VOICE

堀口茉純さん 歴史作家、タレント
江戸文化&歴史のナビゲーター

「お江戸ル"ほーりー"」としてメディアで活躍する堀口茉純さん。江戸文化歴史検定一級合格者で、国際浮世絵学会会員。『TOKUGAWA15 徳川将軍15人の歴史がDEEPにわかる本』など歴史本を数多く手掛ける歴史作家でもあります。堀口さんの「歴史好き」はいつ始まったのでしょうか。「歴史好きになるコツ」をあわせて伺います。

私を歴史好きにした推しメン

堀口茉純

堀口茉純(ほりぐち・ますみ)さん

1983年東京都生まれ。歴史作家、タレント、江戸風俗研究家。明治大学文学部卒。国際浮世絵学会会員。2007年俳優デビュー。2008年、25歳で江戸文化歴史検定一級に合格(当時最年少)。「江戸に詳しすぎるタレント=お江戸ル"ほーりー"」として人気に。レギュラー番組に『DJ日本史』(NHKラジオ第1)、『ぐるり東京江戸散歩』(TOKYO MX)。著書に『江戸はスゴイ』(PHP文庫)、『徳川家・松平家の51人』(PHP新書)など多数。YouTube「ほーりーとお江戸、いいね!」https://www.youtube.com/user/ilikeedo

取材・文/角山祥道 写真/畑山・マガニャ綾

 「どうやったら歴史が好きになりますか?」

 小学生から、こんな質問を受けることがありますが、そんな時はこう答えています。

 「推しメンをつくったらどうでしょう?」

 「推しメン」をジャパンナレッジで引くと、《応援している、または推薦するアイドル、メンバーやメンツ》(『現代用語の基礎知識』)と出てきますが、歴史上の人物で「応援する人」を見つけてしまうのが、歴史好きになるコツです。

 私に「推しメン」ができたのは、小学4年生の時です。祖父の本棚にあった司馬遼太郎の『燃えよ剣』を手に取り、新撰組の沖田総司を知りました。恥ずかしいことに、これが私の初恋でした(笑)。好きな人のことは、何だって知りたい。
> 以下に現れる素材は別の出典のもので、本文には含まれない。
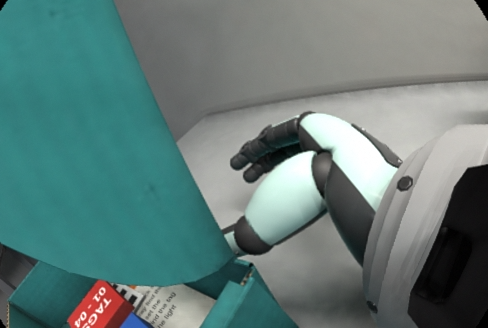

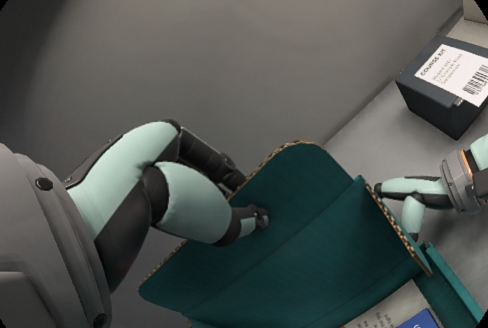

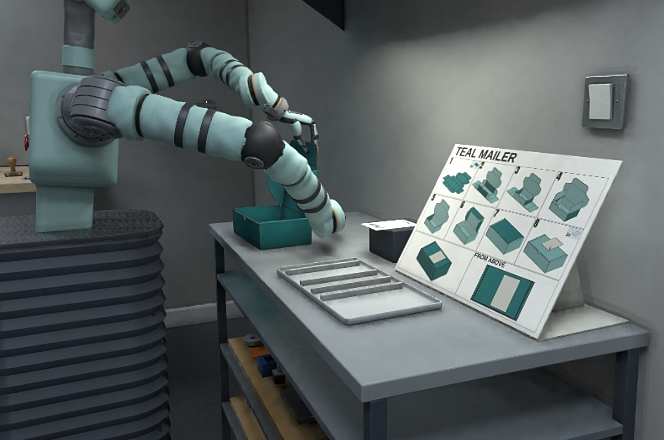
小学生の調べる手段は限られていましたが、手当たり次第、資料に当たりました。

 沖田総司のたどった人生を調べていくと、当然、幕末に詳しくなります。何を食べていたんだろう? 何を着ていたんだろう? 何を楽しんでいたんだろう? 「どんなことでも知りたい!」という気持ちで突き進んでいくと、おぼろげながら、江戸の社会というものが見えてきました。
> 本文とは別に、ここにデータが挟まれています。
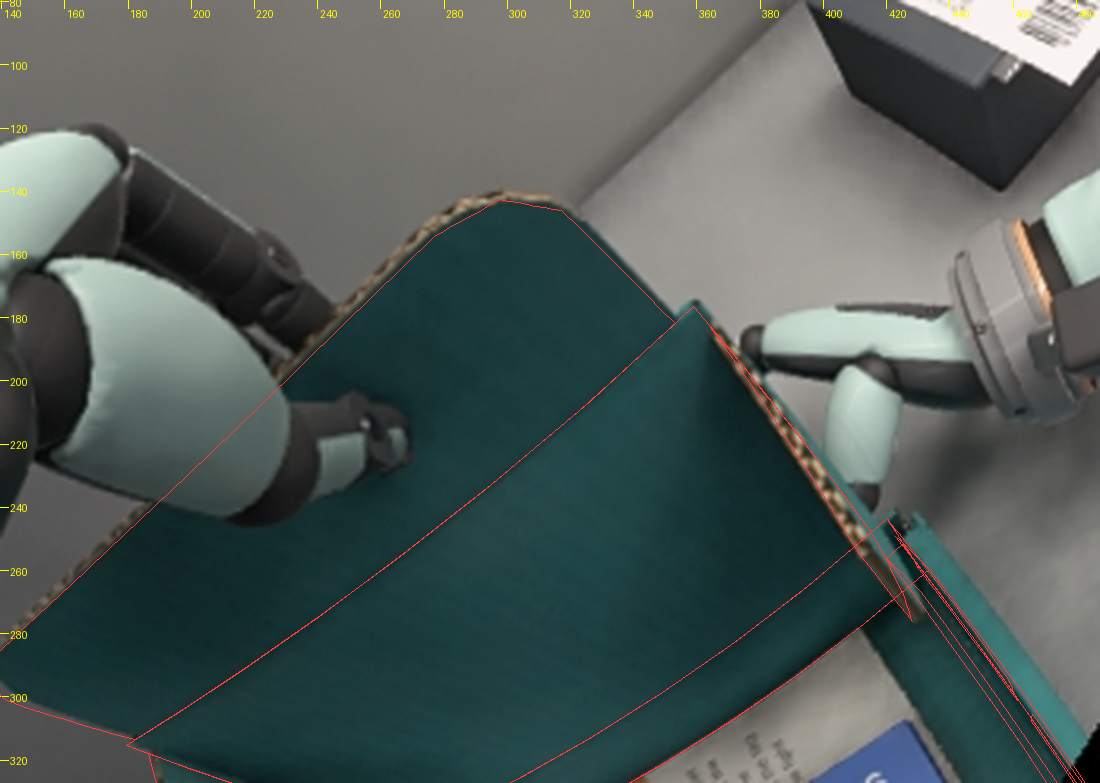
 「気になる人物がいたら、その人の人生を調べる」という方法は、私を歴史好きにさせました。「人物」のパーソナルデータを調べ上げて、キャラクターの魅力を明らかにしていくという方法は、作家になった今でも変わりません。

虫歯が30本もあった!?幕末の将軍様とは

 10代の私は、沖田総司や新撰組のことをことあるごとに調べていたのですが、ある人物の名が頻繁に登場することに気づきます。それが、第14代将軍徳川家茂(いえもち)です。新撰組は、文久2年(1862)、「浪士組」という名で結成されました。将軍上洛の際の警護、京都の治安維持の目的です。この上洛したという将軍こそ、家茂なのです。素敵なんです、この家茂が。
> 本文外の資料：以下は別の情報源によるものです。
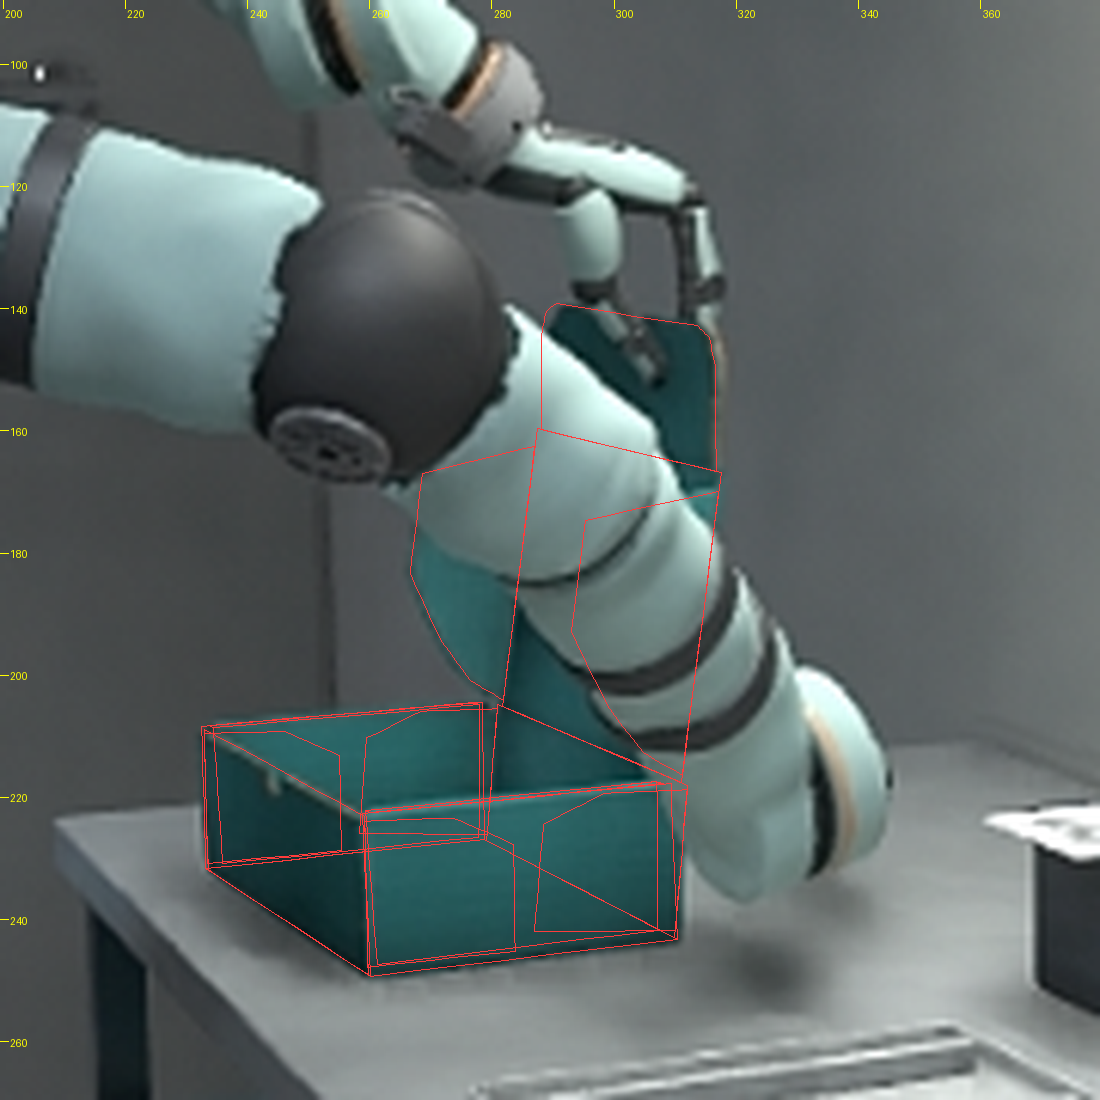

 アメリカのペリーが浦賀に来たのが、家茂8歳の時。幕末の混乱の始まりです。そんな中、13歳で家茂は将軍に就任するのですが、待っていたのはさらなる混迷。大老・井伊直弼主導の日米修好通商条約の締結と安政の大獄です。ところが桜田門外の変で井伊直弼が暗殺され、政情不安に。政局を安定されるための方策が、孝明天皇の妹・和宮の降嫁でした。公武合体を図ろうとしたわけですね。

 と、ここまでは教科書的なお話ですが、調べていくと、ドロドロの嫁姑問題が勃発していたのです! 姑は、島津から嫁いできた天璋院篤姫。関東の野蛮な武家に嫁ぐことに不満を持っていた和宮は、気位も高かった。この義母への土産の包み紙に、「天璋院へ」と敬称を省いたのです。これはバトル必至ですよね。実際、バトルに発展するのですが、頑なになった和宮の心を溶かしたのが、夫の家茂です。

 遠乗りにでかければ、「和宮に」と手折ってきた石竹の花をプレゼントする。また当時、金魚は上流社会の趣味だったのですが、「珍しい金魚を手に入れたから」と和宮を喜ばせる。知らない土地で暮らす和宮を、いじらしいほど、大切に扱うんです。和宮もそんな家茂に心を許し、ついには想像妊娠してしまったほど。この家茂の優しさに、ついには嫁姑のわだかりも解け、幕府瓦解後、徳川家存続に手を携えて奔走したのは、天璋院と和宮でした。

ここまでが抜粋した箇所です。